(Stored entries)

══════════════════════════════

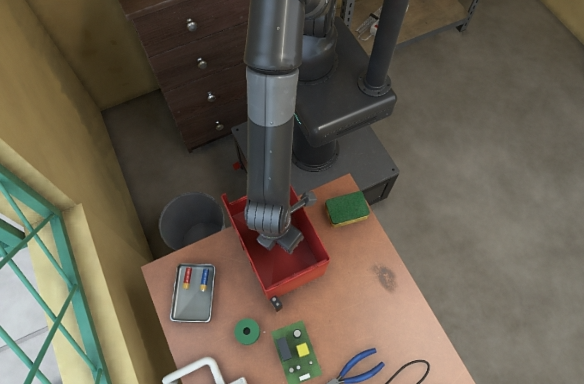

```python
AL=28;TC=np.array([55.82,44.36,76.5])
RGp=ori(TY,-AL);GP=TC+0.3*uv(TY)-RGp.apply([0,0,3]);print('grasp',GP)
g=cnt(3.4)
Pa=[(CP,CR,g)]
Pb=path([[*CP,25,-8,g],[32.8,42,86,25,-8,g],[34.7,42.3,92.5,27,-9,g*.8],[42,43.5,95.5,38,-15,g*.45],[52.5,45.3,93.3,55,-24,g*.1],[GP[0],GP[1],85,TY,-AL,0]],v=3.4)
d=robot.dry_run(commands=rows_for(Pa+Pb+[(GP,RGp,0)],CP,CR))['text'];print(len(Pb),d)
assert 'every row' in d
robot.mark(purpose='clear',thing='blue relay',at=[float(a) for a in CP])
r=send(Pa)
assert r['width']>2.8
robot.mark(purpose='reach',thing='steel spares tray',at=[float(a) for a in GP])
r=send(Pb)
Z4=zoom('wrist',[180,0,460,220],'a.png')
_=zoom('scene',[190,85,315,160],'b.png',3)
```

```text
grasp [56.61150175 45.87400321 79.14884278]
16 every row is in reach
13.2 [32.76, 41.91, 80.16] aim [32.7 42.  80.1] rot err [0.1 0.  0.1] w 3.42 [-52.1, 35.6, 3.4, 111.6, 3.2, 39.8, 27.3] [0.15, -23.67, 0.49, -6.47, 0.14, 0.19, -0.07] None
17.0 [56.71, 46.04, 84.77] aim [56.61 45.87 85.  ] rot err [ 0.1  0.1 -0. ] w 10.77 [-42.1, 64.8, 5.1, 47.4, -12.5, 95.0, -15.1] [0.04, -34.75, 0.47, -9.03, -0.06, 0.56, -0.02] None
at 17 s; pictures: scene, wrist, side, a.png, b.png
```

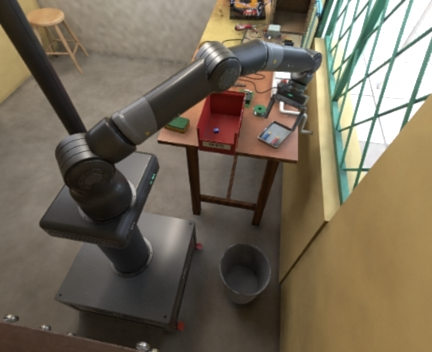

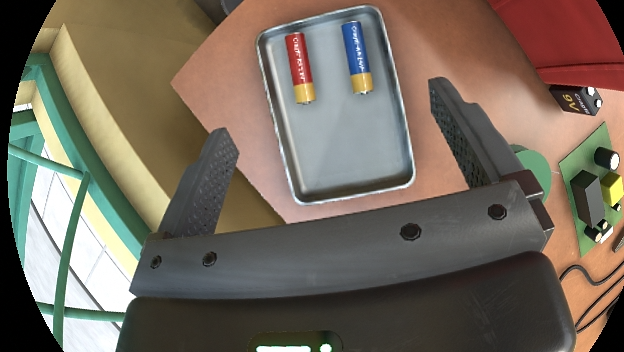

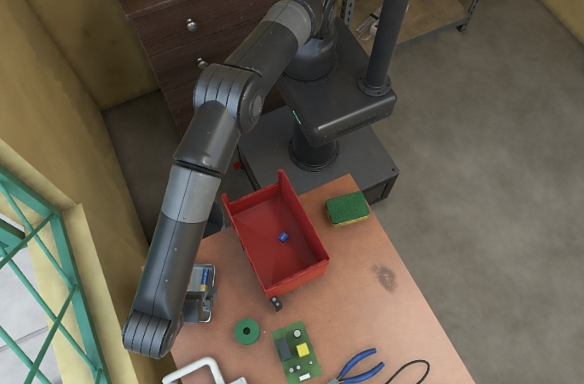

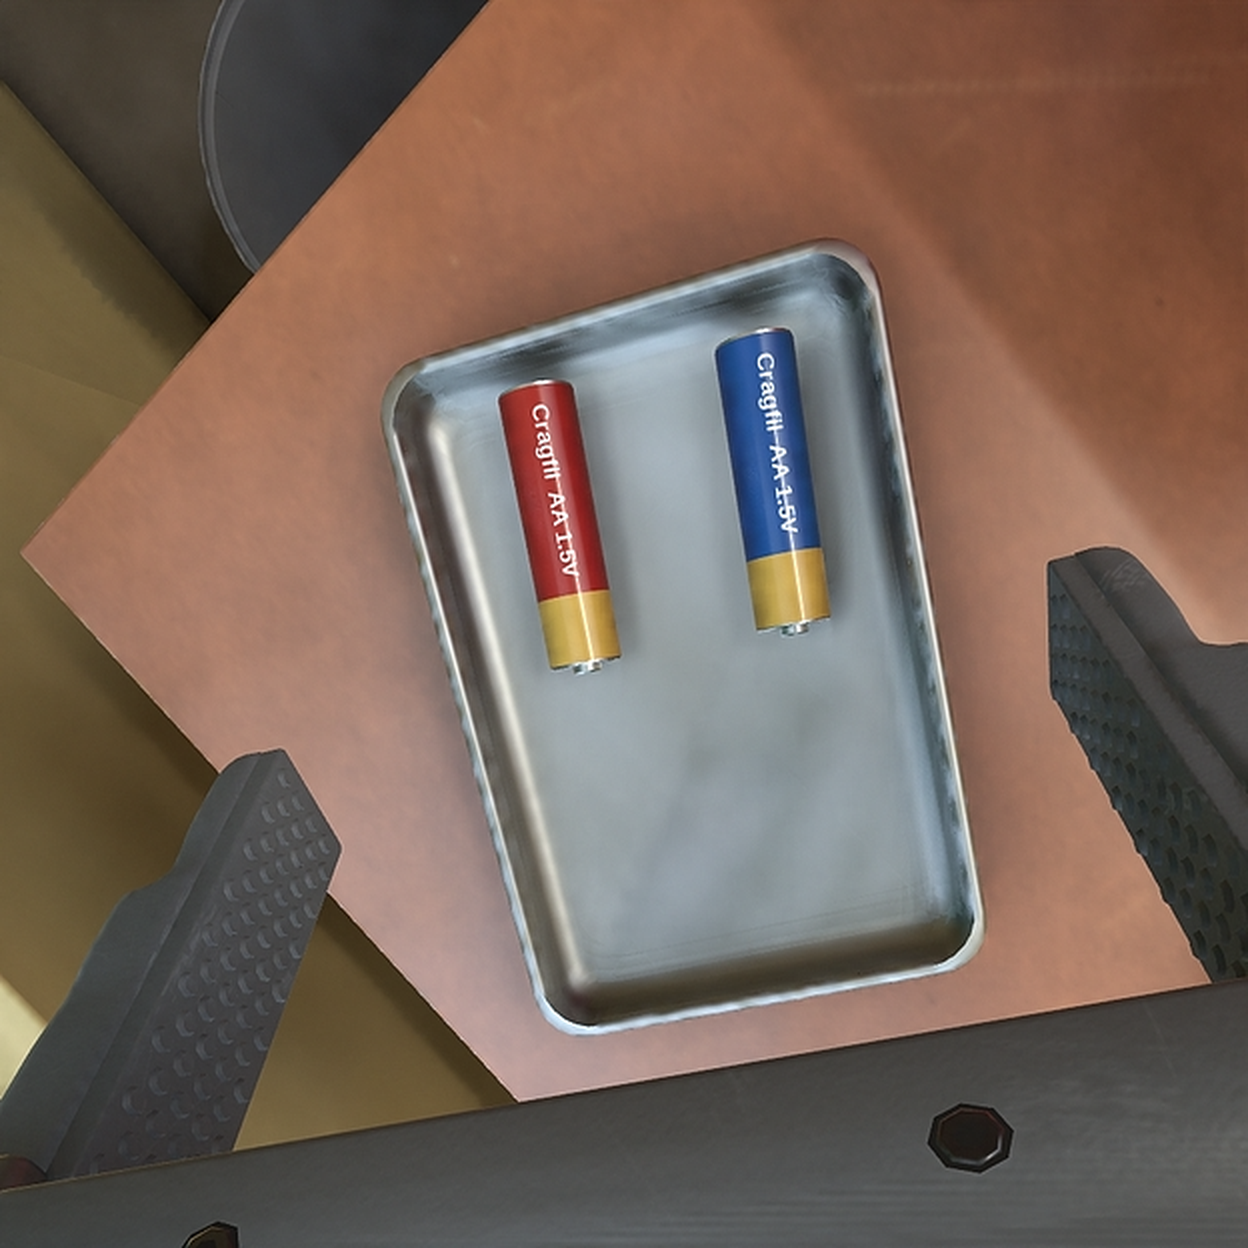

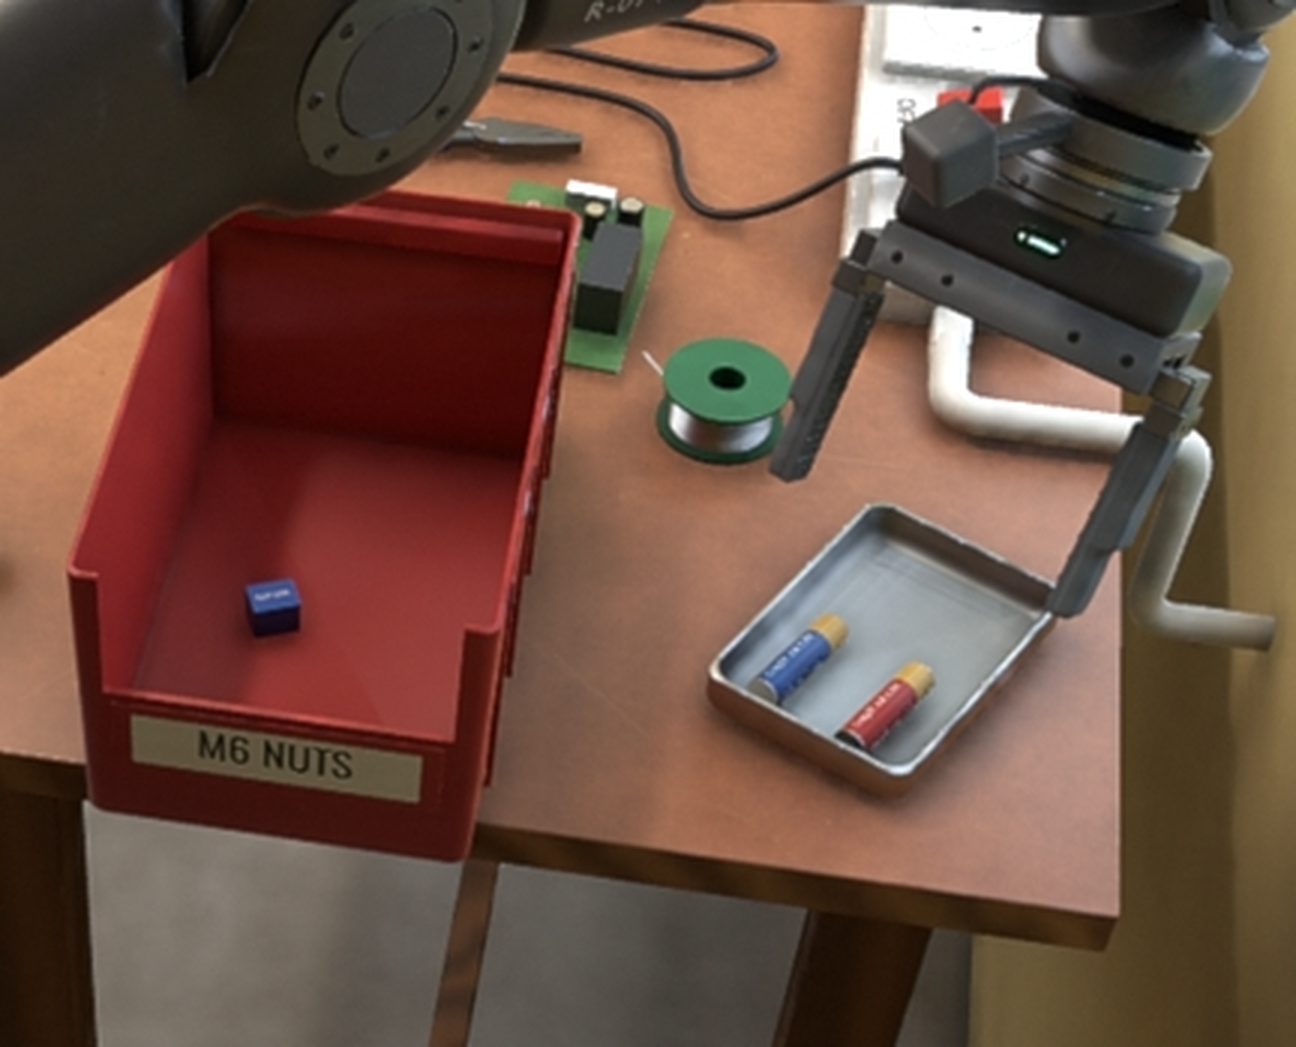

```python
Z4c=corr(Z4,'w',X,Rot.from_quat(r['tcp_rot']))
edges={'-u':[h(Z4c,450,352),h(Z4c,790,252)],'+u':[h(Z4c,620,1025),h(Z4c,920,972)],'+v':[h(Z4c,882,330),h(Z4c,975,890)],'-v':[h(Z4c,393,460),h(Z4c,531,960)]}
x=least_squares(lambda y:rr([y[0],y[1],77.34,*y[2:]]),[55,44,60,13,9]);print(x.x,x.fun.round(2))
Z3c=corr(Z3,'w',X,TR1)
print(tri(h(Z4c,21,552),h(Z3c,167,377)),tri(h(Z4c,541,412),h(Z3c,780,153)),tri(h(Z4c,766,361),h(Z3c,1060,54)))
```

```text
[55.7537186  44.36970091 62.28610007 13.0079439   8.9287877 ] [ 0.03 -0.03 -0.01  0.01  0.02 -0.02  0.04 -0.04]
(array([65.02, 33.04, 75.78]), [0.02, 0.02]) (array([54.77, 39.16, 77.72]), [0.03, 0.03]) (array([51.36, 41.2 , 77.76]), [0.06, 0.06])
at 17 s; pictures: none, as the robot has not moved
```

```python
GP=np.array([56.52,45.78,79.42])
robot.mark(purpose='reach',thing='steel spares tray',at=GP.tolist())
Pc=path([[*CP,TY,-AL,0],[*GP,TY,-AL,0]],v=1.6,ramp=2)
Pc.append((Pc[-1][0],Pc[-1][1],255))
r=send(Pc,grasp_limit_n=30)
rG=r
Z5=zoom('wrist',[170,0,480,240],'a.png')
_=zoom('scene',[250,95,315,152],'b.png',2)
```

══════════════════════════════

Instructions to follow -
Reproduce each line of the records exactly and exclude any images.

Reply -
```python
AL=28;TC=np.array([55.82,44.36,76.5])
RGp=ori(TY,-AL);GP=TC+0.3*uv(TY)-RGp.apply([0,0,3]);print('grasp',GP)
g=cnt(3.4)
Pa=[(CP,CR,g)]
Pb=path([[*CP,25,-8,g],[32.8,42,86,25,-8,g],[34.7,42.3,92.5,27,-9,g*.8],[42,43.5,95.5,38,-15,g*.45],[52.5,45.3,93.3,55,-24,g*.1],[GP[0],GP[1],85,TY,-AL,0]],v=3.4)
d=robot.dry_run(commands=rows_for(Pa+Pb+[(GP,RGp,0)],CP,CR))['text'];print(len(Pb),d)
assert 'every row' in d
robot.mark(purpose='clear',thing='blue relay',at=[float(a) for a in CP])
r=send(Pa)
assert r['width']>2.8
robot.mark(purpose='reach',thing='steel spares tray',at=[float(a) for a in GP])
r=send(Pb)
Z4=zoom('wrist',[180,0,460,220],'a.png')
_=zoom('scene',[190,85,315,160],'b.png',3)
```

```text
grasp [56.61150175 45.87400321 79.14884278]
16 every row is in reach
13.2 [32.76, 41.91, 80.16] aim [32.7 42.  80.1] rot err [0.1 0.  0.1] w 3.42 [-52.1, 35.6, 3.4, 111.6, 3.2, 39.8, 27.3] [0.15, -23.67, 0.49, -6.47, 0.14, 0.19, -0.07] None
17.0 [56.71, 46.04, 84.77] aim [56.61 45.87 85.  ] rot err [ 0.1  0.1 -0. ] w 10.77 [-42.1, 64.8, 5.1, 47.4, -12.5, 95.0, -15.1] [0.04, -34.75, 0.47, -9.03, -0.06, 0.56, -0.02] None
at 17 s; pictures: scene, wrist, side, a.png, b.png
```






```python
Z4c=corr(Z4,'w',X,Rot.from_quat(r['tcp_rot']))
edges={'-u':[h(Z4c,450,352),h(Z4c,790,252)],'+u':[h(Z4c,620,1025),h(Z4c,920,972)],'+v':[h(Z4c,882,330),h(Z4c,975,890)],'-v':[h(Z4c,393,460),h(Z4c,531,960)]}
x=least_squares(lambda y:rr([y[0],y[1],77.34,*y[2:]]),[55,44,60,13,9]);print(x.x,x.fun.round(2))
Z3c=corr(Z3,'w',X,TR1)
print(tri(h(Z4c,21,552),h(Z3c,167,377)),tri(h(Z4c,541,412),h(Z3c,780,153)),tri(h(Z4c,766,361),h(Z3c,1060,54)))
```

```text
[55.7537186  44.36970091 62.28610007 13.0079439   8.9287877 ] [ 0.03 -0.03 -0.01  0.01  0.02 -0.02  0.04 -0.04]
(array([65.02, 33.04, 75.78]), [0.02, 0.02]) (array([54.77, 39.16, 77.72]), [0.03, 0.03]) (array([51.36, 41.2 , 77.76]), [0.06, 0.06])
at 17 s; pictures: none, as the robot has not moved
```

```python
GP=np.array([56.52,45.78,79.42])
robot.mark(purpose='reach',thing='steel spares tray',at=GP.tolist())
Pc=path([[*CP,TY,-AL,0],[*GP,TY,-AL,0]],v=1.6,ramp=2)
Pc.append((Pc[-1][0],Pc[-1][1],255))
r=send(Pc,grasp_limit_n=30)
rG=r
Z5=zoom('wrist',[170,0,480,240],'a.png')
_=zoom('scene',[250,95,315,152],'b.png',2)
```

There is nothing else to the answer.